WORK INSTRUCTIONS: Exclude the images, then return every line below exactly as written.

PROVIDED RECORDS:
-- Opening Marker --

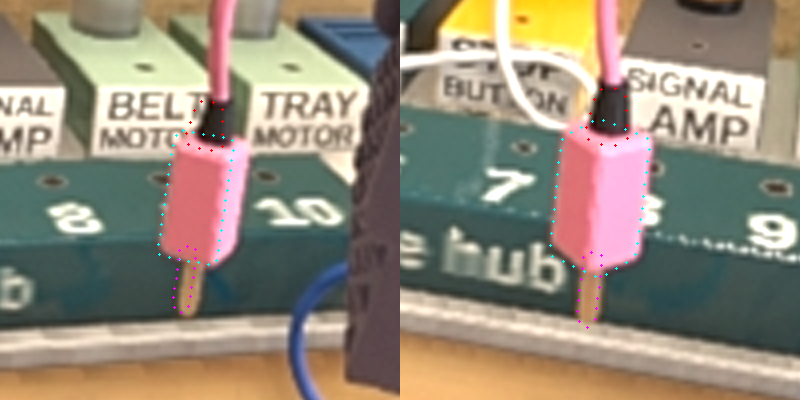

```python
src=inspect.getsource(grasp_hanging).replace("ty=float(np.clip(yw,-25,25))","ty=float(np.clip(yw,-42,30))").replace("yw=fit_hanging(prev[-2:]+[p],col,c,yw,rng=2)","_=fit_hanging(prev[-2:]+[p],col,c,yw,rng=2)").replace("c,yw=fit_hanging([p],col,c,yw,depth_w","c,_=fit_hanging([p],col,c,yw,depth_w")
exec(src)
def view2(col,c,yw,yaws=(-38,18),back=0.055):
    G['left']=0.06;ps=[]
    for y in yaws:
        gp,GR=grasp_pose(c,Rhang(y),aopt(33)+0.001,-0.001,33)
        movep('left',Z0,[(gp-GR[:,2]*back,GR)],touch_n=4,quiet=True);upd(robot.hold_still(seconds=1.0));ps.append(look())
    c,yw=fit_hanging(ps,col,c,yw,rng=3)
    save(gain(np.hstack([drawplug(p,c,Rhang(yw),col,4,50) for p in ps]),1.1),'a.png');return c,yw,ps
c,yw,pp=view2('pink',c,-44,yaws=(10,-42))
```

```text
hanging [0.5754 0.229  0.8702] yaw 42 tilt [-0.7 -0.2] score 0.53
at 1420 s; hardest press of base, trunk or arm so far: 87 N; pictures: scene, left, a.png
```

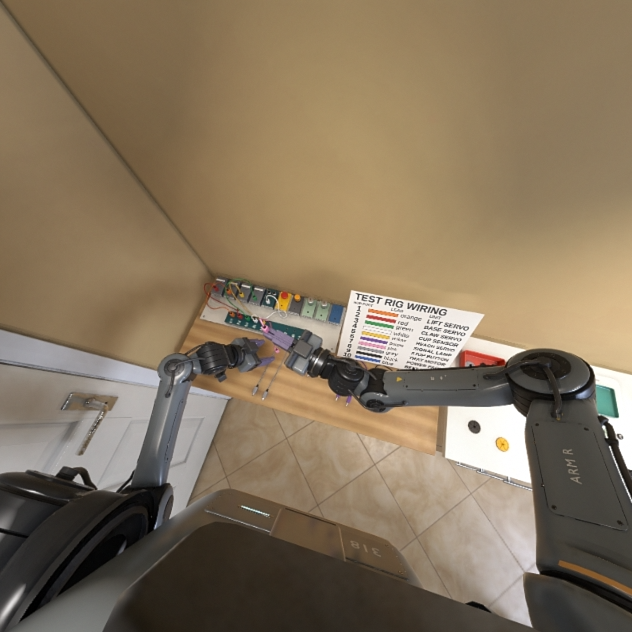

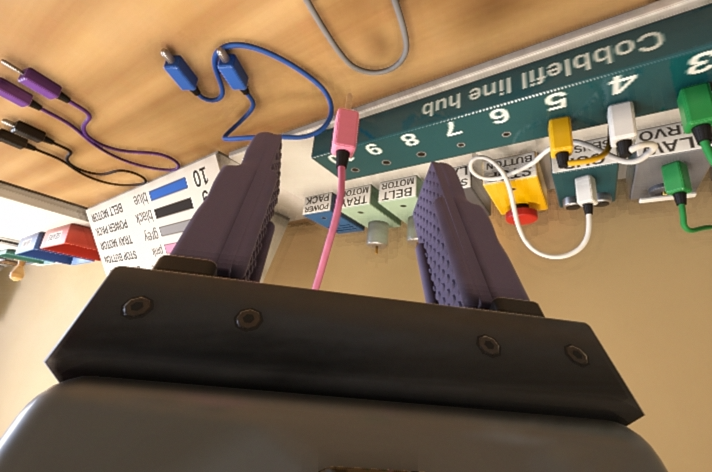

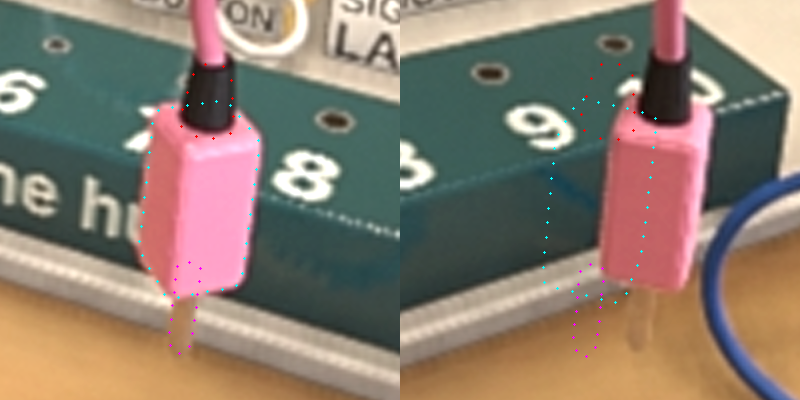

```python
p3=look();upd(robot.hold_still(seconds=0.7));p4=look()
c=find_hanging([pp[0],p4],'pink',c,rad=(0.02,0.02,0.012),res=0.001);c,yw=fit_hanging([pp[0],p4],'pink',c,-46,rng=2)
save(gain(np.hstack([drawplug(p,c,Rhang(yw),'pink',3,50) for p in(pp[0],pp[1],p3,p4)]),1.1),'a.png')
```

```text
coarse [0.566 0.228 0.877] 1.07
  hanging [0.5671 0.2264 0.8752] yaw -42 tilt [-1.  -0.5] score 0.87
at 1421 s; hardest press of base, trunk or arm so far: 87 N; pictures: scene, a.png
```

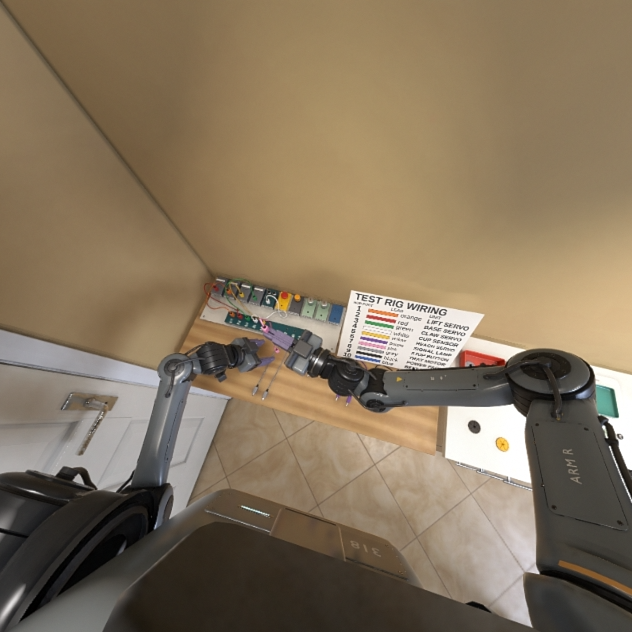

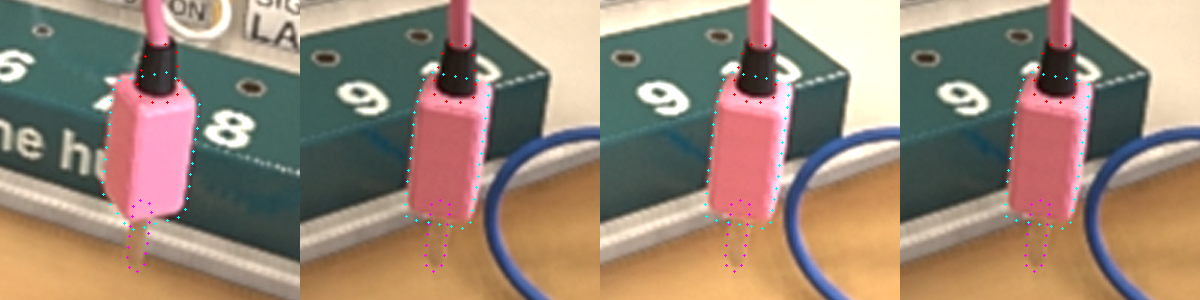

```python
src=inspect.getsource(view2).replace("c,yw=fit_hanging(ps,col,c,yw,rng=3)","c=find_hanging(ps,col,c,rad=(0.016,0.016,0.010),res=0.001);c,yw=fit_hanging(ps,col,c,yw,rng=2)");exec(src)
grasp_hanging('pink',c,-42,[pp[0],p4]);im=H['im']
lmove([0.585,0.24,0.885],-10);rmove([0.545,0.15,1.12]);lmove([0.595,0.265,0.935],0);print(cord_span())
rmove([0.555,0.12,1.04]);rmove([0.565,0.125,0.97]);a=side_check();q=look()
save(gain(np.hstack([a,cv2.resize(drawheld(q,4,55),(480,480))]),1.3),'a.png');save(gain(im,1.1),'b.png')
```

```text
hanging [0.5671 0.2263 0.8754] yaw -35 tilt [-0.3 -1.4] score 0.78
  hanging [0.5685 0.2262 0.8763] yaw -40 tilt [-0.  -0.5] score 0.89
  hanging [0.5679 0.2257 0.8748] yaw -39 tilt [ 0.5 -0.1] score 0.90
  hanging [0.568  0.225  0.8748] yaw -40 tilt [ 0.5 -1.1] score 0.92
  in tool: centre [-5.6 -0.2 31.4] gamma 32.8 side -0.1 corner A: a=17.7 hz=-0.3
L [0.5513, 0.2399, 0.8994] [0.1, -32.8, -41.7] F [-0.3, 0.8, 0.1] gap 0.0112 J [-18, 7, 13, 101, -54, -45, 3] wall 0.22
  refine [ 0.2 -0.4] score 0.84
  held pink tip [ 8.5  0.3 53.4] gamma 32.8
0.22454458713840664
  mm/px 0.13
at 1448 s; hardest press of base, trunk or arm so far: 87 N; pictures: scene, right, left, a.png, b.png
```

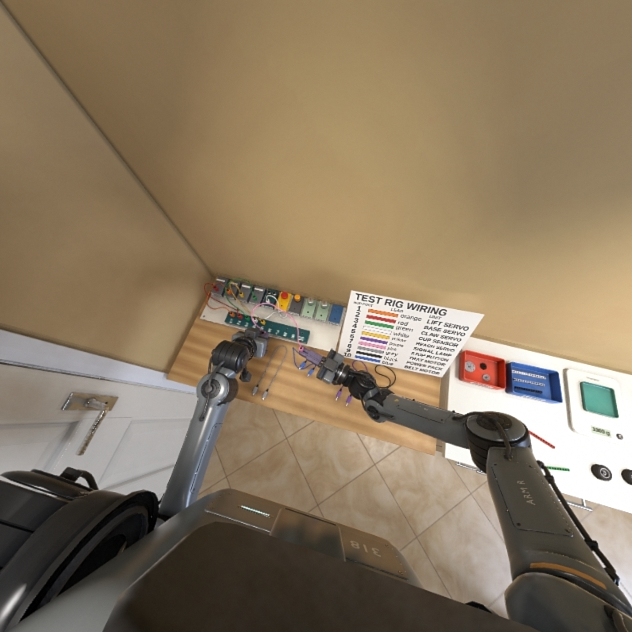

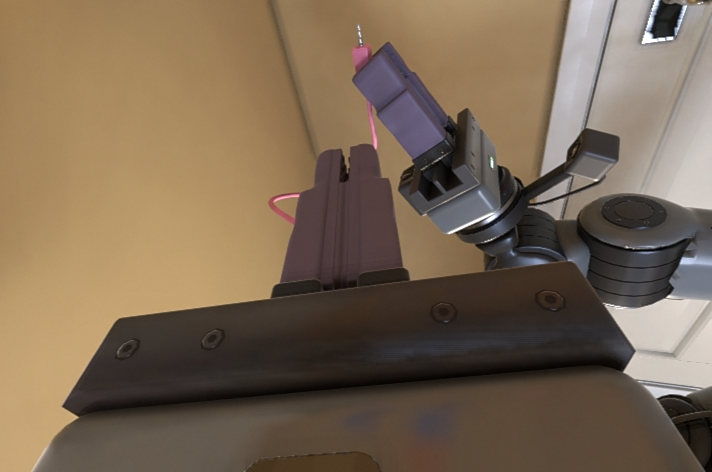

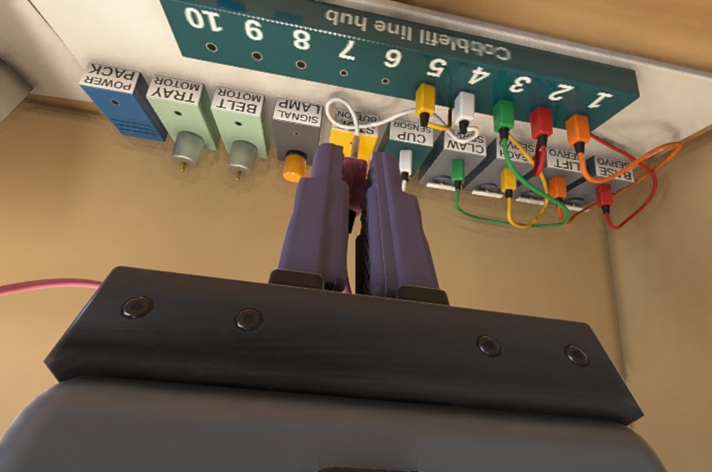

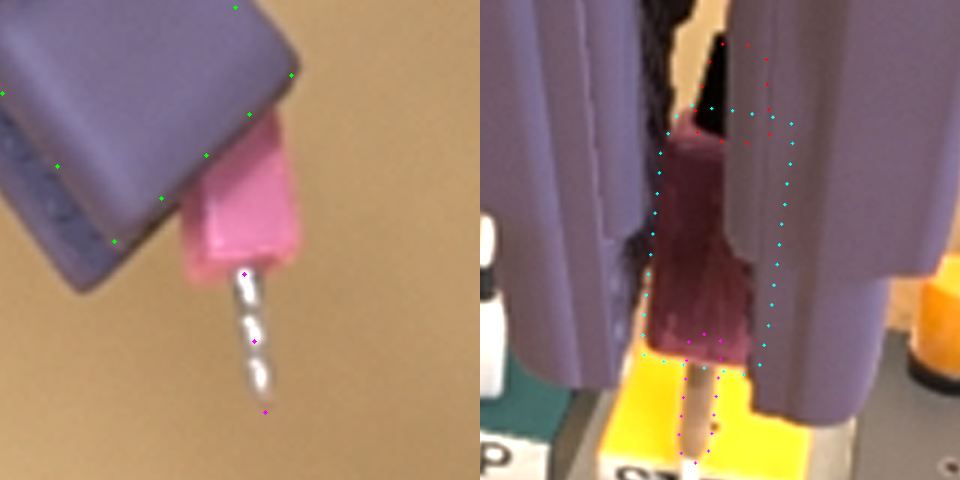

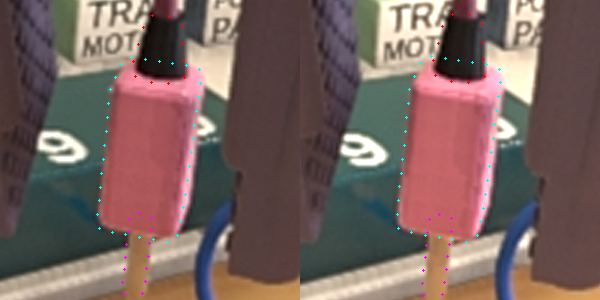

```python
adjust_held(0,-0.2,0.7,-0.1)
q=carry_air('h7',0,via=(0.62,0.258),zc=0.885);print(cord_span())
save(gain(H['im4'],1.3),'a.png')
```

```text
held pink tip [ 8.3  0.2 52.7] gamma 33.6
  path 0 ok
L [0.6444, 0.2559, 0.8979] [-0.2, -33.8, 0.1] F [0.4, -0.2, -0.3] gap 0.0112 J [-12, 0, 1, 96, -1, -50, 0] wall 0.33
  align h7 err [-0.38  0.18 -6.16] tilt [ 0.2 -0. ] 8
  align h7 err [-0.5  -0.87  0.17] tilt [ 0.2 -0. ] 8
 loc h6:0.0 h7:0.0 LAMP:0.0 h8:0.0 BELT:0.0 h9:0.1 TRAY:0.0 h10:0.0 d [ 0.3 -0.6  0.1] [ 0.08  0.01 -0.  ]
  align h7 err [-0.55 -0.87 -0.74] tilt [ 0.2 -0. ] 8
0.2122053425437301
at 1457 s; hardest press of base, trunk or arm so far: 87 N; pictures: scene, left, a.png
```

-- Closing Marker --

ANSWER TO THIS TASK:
```python
src=inspect.getsource(grasp_hanging).replace("ty=float(np.clip(yw,-25,25))","ty=float(np.clip(yw,-42,30))").replace("yw=fit_hanging(prev[-2:]+[p],col,c,yw,rng=2)","_=fit_hanging(prev[-2:]+[p],col,c,yw,rng=2)").replace("c,yw=fit_hanging([p],col,c,yw,depth_w","c,_=fit_hanging([p],col,c,yw,depth_w")
exec(src)
def view2(col,c,yw,yaws=(-38,18),back=0.055):
    G['left']=0.06;ps=[]
    for y in yaws:
        gp,GR=grasp_pose(c,Rhang(y),aopt(33)+0.001,-0.001,33)
        movep('left',Z0,[(gp-GR[:,2]*back,GR)],touch_n=4,quiet=True);upd(robot.hold_still(seconds=1.0));ps.append(look())
    c,yw=fit_hanging(ps,col,c,yw,rng=3)
    save(gain(np.hstack([drawplug(p,c,Rhang(yw),col,4,50) for p in ps]),1.1),'a.png');return c,yw,ps
c,yw,pp=view2('pink',c,-44,yaws=(10,-42))
```

```text
hanging [0.5754 0.229  0.8702] yaw 42 tilt [-0.7 -0.2] score 0.53
at 1420 s; hardest press of base, trunk or arm so far: 87 N; pictures: scene, left, a.png
```




```python
p3=look();upd(robot.hold_still(seconds=0.7));p4=look()
c=find_hanging([pp[0],p4],'pink',c,rad=(0.02,0.02,0.012),res=0.001);c,yw=fit_hanging([pp[0],p4],'pink',c,-46,rng=2)
save(gain(np.hstack([drawplug(p,c,Rhang(yw),'pink',3,50) for p in(pp[0],pp[1],p3,p4)]),1.1),'a.png')
```

```text
coarse [0.566 0.228 0.877] 1.07
  hanging [0.5671 0.2264 0.8752] yaw -42 tilt [-1.  -0.5] score 0.87
at 1421 s; hardest press of base, trunk or arm so far: 87 N; pictures: scene, a.png
```



```python
src=inspect.getsource(view2).replace("c,yw=fit_hanging(ps,col,c,yw,rng=3)","c=find_hanging(ps,col,c,rad=(0.016,0.016,0.010),res=0.001);c,yw=fit_hanging(ps,col,c,yw,rng=2)");exec(src)
grasp_hanging('pink',c,-42,[pp[0],p4]);im=H['im']
lmove([0.585,0.24,0.885],-10);rmove([0.545,0.15,1.12]);lmove([0.595,0.265,0.935],0);print(cord_span())
rmove([0.555,0.12,1.04]);rmove([0.565,0.125,0.97]);a=side_check();q=look()
save(gain(np.hstack([a,cv2.resize(drawheld(q,4,55),(480,480))]),1.3),'a.png');save(gain(im,1.1),'b.png')
```

```text
hanging [0.5671 0.2263 0.8754] yaw -35 tilt [-0.3 -1.4] score 0.78
  hanging [0.5685 0.2262 0.8763] yaw -40 tilt [-0.  -0.5] score 0.89
  hanging [0.5679 0.2257 0.8748] yaw -39 tilt [ 0.5 -0.1] score 0.90
  hanging [0.568  0.225  0.8748] yaw -40 tilt [ 0.5 -1.1] score 0.92
  in tool: centre [-5.6 -0.2 31.4] gamma 32.8 side -0.1 corner A: a=17.7 hz=-0.3
L [0.5513, 0.2399, 0.8994] [0.1, -32.8, -41.7] F [-0.3, 0.8, 0.1] gap 0.0112 J [-18, 7, 13, 101, -54, -45, 3] wall 0.22
  refine [ 0.2 -0.4] score 0.84
  held pink tip [ 8.5  0.3 53.4] gamma 32.8
0.22454458713840664
  mm/px 0.13
at 1448 s; hardest press of base, trunk or arm so far: 87 N; pictures: scene, right, left, a.png, b.png
```






```python
adjust_held(0,-0.2,0.7,-0.1)
q=carry_air('h7',0,via=(0.62,0.258),zc=0.885);print(cord_span())
save(gain(H['im4'],1.3),'a.png')
```

```text
held pink tip [ 8.3  0.2 52.7] gamma 33.6
  path 0 ok
L [0.6444, 0.2559, 0.8979] [-0.2, -33.8, 0.1] F [0.4, -0.2, -0.3] gap 0.0112 J [-12, 0, 1, 96, -1, -50, 0] wall 0.33
  align h7 err [-0.38  0.18 -6.16] tilt [ 0.2 -0. ] 8
  align h7 err [-0.5  -0.87  0.17] tilt [ 0.2 -0. ] 8
 loc h6:0.0 h7:0.0 LAMP:0.0 h8:0.0 BELT:0.0 h9:0.1 TRAY:0.0 h10:0.0 d [ 0.3 -0.6  0.1] [ 0.08  0.01 -0.  ]
  align h7 err [-0.55 -0.87 -0.74] tilt [ 0.2 -0. ] 8
0.2122053425437301
at 1457 s; hardest press of base, trunk or arm so far: 87 N; pictures: scene, left, a.png
```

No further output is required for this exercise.